My mother's name was Arianna. She was sleek and Silver, with searching grey eyes. I knew because the ice surrounding my egg acted as a magic window; a magnifying glass, opening my blank eyes for me. Mother was fierce; she fought off sirleon when they tried to take me away, even full-grown ones. After the blood-tinted water had cleared, I would always see Mother's face gazing fondly back at me, me in my snug egg in the seaweed.
A few weeks before I came into the frigid Atquati waters, Mother attracted the attention of a large Cream bull, and he brought her gifts to please her. He dueled another bull, a calico, over Mother, therefore winning her heart. Or so she said.

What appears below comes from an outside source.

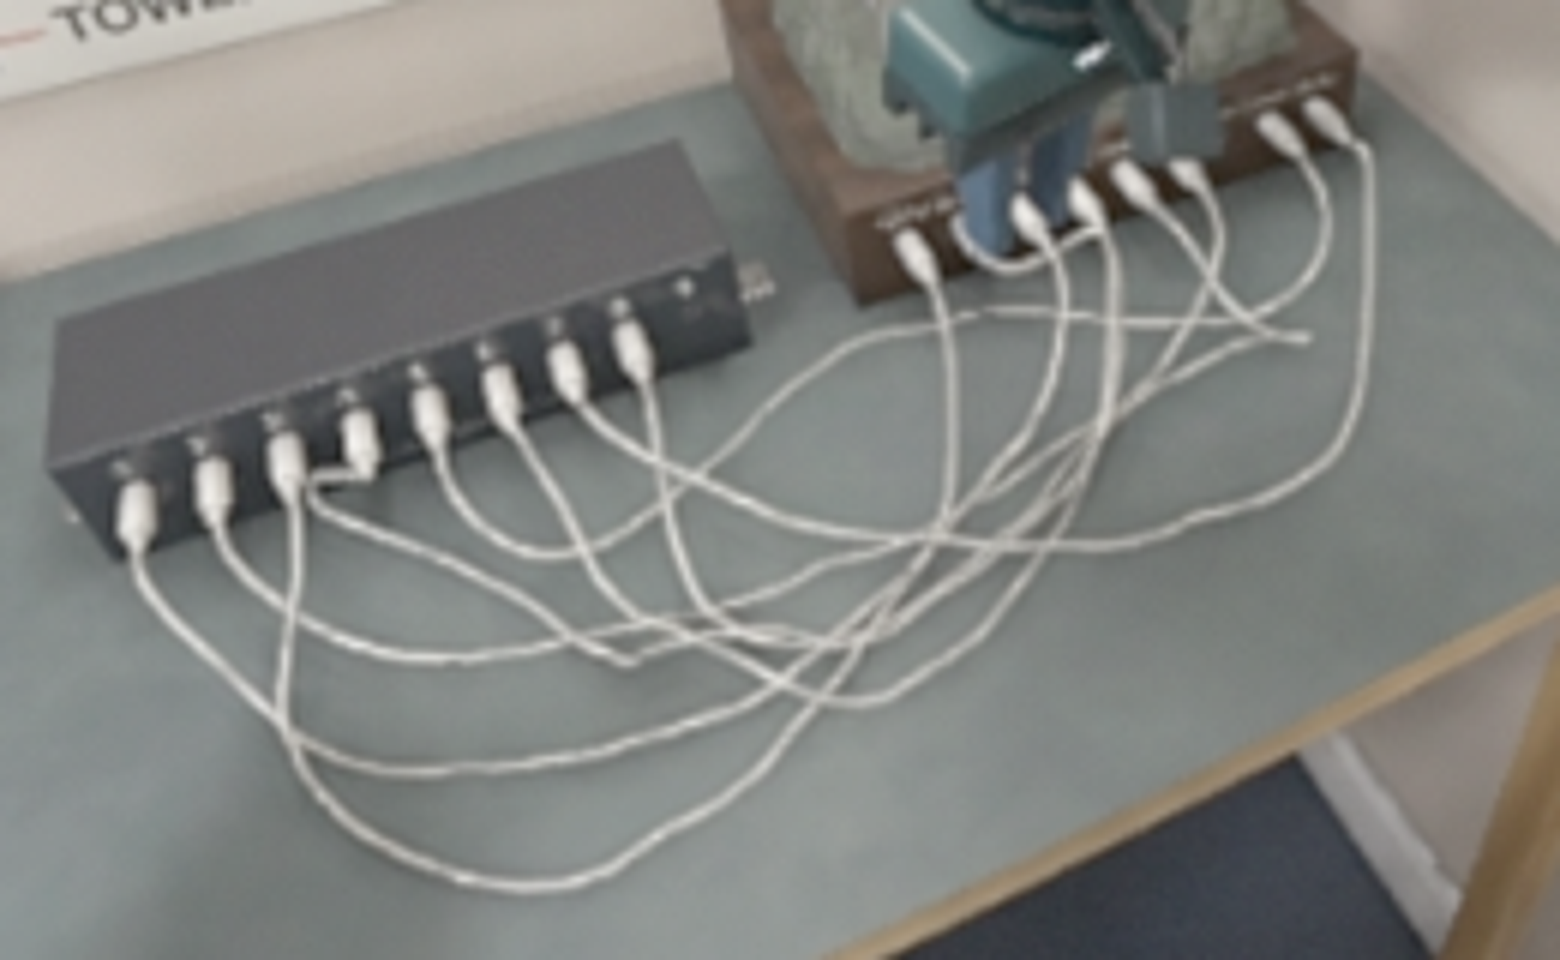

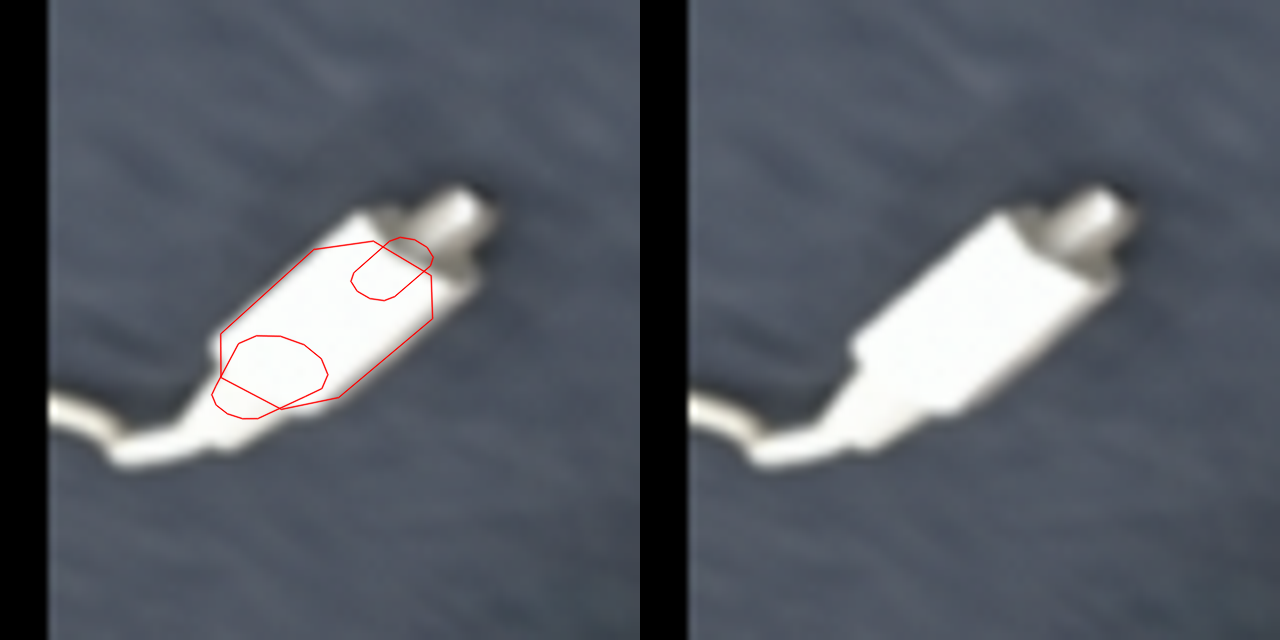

I only saw Father once; he looked regal and strong, and I was glad that his blood ran in my veins.
I'm proud of both of my parents, both of them noble and selfless Narwis. I hoped that one day I would have a family and a horn to protect them with. I wished that I could stay with mother forever, yet I knew somewhere inside my growing body that I couldn't. I had a soul, and that soul was only half-formed at the moment, and it would undergo various hardships and joys in the coming years. I, only a week or so in my egg, didn't yet understand this concept. I viewed the world as mother, me, father, and the seaweed surrounding my egg. I didn't know we were underwater, it just seemed so natural.
This time of peace would not last. A few days after mother promised me freedom, I was ready to hatch. As creatu cannot hatch without being ordered to, mother had to try for hours before I was ready. As I reared up, prepared to use my stubby horn to burst through the eggshell and the ice, a great rumble sounded from above. Mother's tail swept the seaweed aside, so that I had a clear view of the trail of bubbles racing across the ocean, just below the surface. At first sight I thought the thing trailing the bubbles was Father; it was large and lightly colored.
As I peered closer, hatching completely forgotten, I saw the form glide to an abrupt stop. I started. Nothing I had ever seen could swim and halt with such precision. Apparently neither had Mother, for she charged the shape, eyes glaring, nostrils flaring. She was in a rage, the likes of which I had never seen her in. Just before mother hit the gliding shape, however, something black and sleek slipped into the water next to her. She hit this instead, and I was startled to see flecks of blood disrupt the currents of water.
Maybe this was a Black... Skaldyr? A hint of a thought, almost like a memory, flickered in my mind, and I found that I knew most of the native Atquati creatu species. The Skaldyr thing paddled into the water, although its movements were rather harried now; it had one flipper pressed onto its wound. Mother, now thouroughly incensed, charged again, but this time the Skaldyr thing was ready. It pulled out a cruel-looking machine seemingly from under its skin, and pointed it at Mother's face. I wanted to cry out to her, but it was as if I had no voice box. Maybe I didn't; that didn't matter right now, as I was filled with dread at Mother's fate.
The machine, with a handle and a nozzle, the handle where the Skaldyr thing clutched it with its free front flipper, for it had only four and two were oddly positioned and useless for interactions underwater; the nozzle was poised, as if ready to strike. I banged into my eggshell, trying to burst it open, ready to save Mother from the Skaldyr machine. I only made my predicament worse, as I rolled out of the clump of seaweed and into a sandy indention on the seabed, in plain view.
The Skaldyr thing clenched one of its flipper's membranes over the machine, and as a tiny, torpedo-like dart zoomed towards Mother, the Skaldyr thing swiveled its oddly-shaped head towards me. I shivered, otherwise petrified with fear. Mother, unaware, swam straight into the dart, and I tried to gasp, but it was turned into a strangled cough as I choked back tears. Mother, looking dazed, had drifted down onto the ocean floor and lay there, unmoving.
When I finally found the guts to turn back around to the Skaldyr thing, which I would soon learn was called a Hue-man, I nearly snapped my stubby horn as it slammed into my eggshell from the force of my jump. For I had jerked in suprise as I realized that the Hue-man was coming for me. It was only a few yards away, its hurting machine once again inside its pouch, for I didn't know about pockets then, and two of its flippers working madly to draw closer. I wanted to roll away, or maybe swim to mother, or else curl into a little ball and die, but I couldn't bring myself to do any of those things. I was frozen, terrified and helpless.